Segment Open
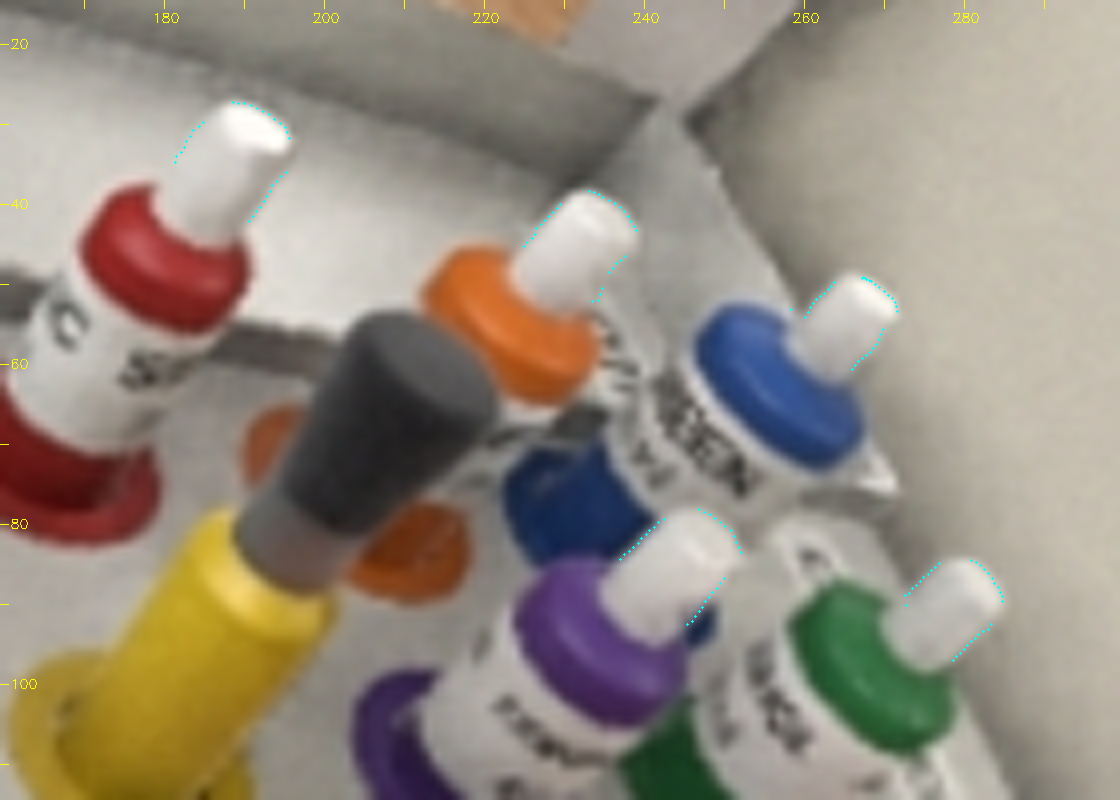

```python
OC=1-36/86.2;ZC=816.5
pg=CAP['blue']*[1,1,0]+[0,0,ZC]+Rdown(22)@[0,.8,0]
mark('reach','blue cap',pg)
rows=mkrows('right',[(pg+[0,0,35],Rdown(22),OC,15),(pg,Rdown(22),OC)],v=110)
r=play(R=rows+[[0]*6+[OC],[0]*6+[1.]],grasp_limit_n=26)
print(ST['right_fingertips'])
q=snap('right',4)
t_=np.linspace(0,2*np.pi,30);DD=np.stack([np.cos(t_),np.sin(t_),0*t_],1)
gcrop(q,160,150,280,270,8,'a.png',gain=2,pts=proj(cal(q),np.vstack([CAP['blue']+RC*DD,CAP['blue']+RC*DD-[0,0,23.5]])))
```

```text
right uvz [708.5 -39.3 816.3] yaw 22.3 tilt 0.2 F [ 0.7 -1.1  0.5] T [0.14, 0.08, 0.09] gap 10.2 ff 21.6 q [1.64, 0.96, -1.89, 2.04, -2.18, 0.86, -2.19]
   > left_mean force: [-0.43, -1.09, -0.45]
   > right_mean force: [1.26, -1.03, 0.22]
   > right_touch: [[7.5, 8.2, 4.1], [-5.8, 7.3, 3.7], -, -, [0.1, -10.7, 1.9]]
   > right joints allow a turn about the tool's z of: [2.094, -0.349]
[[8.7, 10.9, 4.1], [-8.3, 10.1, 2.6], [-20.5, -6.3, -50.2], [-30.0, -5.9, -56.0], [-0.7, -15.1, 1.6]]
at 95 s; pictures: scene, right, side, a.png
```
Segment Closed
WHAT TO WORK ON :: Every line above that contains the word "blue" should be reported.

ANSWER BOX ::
pg=CAP['blue']*[1,1,0]+[0,0,ZC]+Rdown(22)@[0,.8,0]
mark('reach','blue cap',pg)
gcrop(q,160,150,280,270,8,'a.png',gain=2,pts=proj(cal(q),np.vstack([CAP['blue']+RC*DD,CAP['blue']+RC*DD-[0,0,23.5]])))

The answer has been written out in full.